INTERPOL’s most recent “crackdown” on these activities was led alongside the World Customs Organisation (WCO) and resulted in hundreds of arrests and the disruption of criminal networks involved in the illegal wildlife and timber trade. Codenamed "Thunder 2022", the operation took place from the 3rd of October to the 30th and brought together law enforcement agencies from 125 countries to contribute, making it the largest operation of its kind since 2017. The operation involved routine inspections and targeted controls at border checkpoints using sniffer dogs and X-ray scanners to examine parcels, suitcases, vehicles, boats, and cargo transporters. The focus was on illegally traded species protected by national legislation or the Convention on International Trade in Endangered Species of Wild Fauna and Flora (CITES). Seizures included live animals, animal parts, bushmeat, and derivatives such as clothing, beauty products, food items, traditional medicines, and handicrafts.

Operation Thunder 2022 has achieved impressive results by seizing nearly 2,200 items and identifying 934 individuals linked to illegal trading, processing, exporting, and importing of protected wildlife and forestry products. The operation has also resulted in a wave of arrests and investigations worldwide and even led to the identification of 141 companies suspected of illegal sales. Operation Thunder 2022 has been a major triumph in the battle against illegal wildlife and timber practices.

As the world continues to grapple with the illegal trade of protected wildlife, Europe has emerged as a growing destination for such illicit activities. In recent months, several countries in the region have made significant seizures of protected species.

In France, customs officials intercepted reptiles from Central Africa that were being smuggled into the country hidden in luggage. Similarly, in Germany, authorities intercepted tiger skin amulets in a parcel from Asia, highlighting the ongoing illegal trade in the body parts of endangered species. Even here in the United Kingdom, INTERPOL made a significant seizure of several ivory pieces after investigating a man selling wildlife on an e-commerce platform.

On the other side of the Atlantic, the American continent is demonstrating its commitment to protecting its natural heritage. In Costa Rica, an individual was arrested in possession of hundreds of protected wildlife species, while in Peru, an INTERPOL Red Notice was issued against a timber trafficker. In the United States, parrots, iguana eggs, coral, crocodile leather products, caviar, and shark meat were seized in several international airports, signalling the continued efforts of American authorities to combat illegal wildlife trade.

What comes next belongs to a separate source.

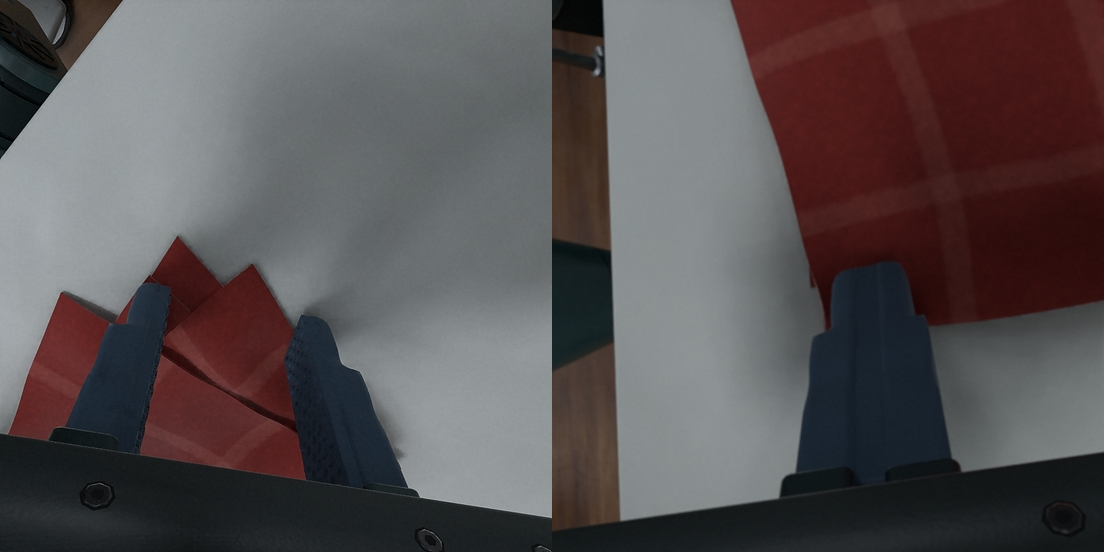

In a recent statement, INTERPOL Secretary General Jürgen Stock has emphasised the importance of these operations in addressing global security. According to Stock, the illegal trade of timber and wildlife is not just a conservation issue, but one that has far-reaching consequences for a variety of sectors.

Stock notes that the illegal trade in timber and wildlife often leads to the loss of life for law enforcement officers, the destruction of livelihoods, the spread of diseases, the weakening of governments, and even the collapse of entire economies. This is due to the vast financial gains that can be made from these illegal activities, which attract serious organised crime and terrorist militants. These groups often use corruption to facilitate their crimes, making it even more difficult to address the issue.

Stock's statement highlights the need for a comprehensive approach to addressing the illegal trade of timber and wildlife. It also underscores the importance of international cooperation and the need for governments, law enforcement agencies, and conservation organisations to work together to combat these illegal activities.

INTERPOL’s recent successes are certainly a step in the right direction. It shows the commitment of the international community to tackle this issue and the need for continued efforts to combat the illegal trade of wildlife and timber. As Stock states, it is not just a conservation issue but a matter of global security.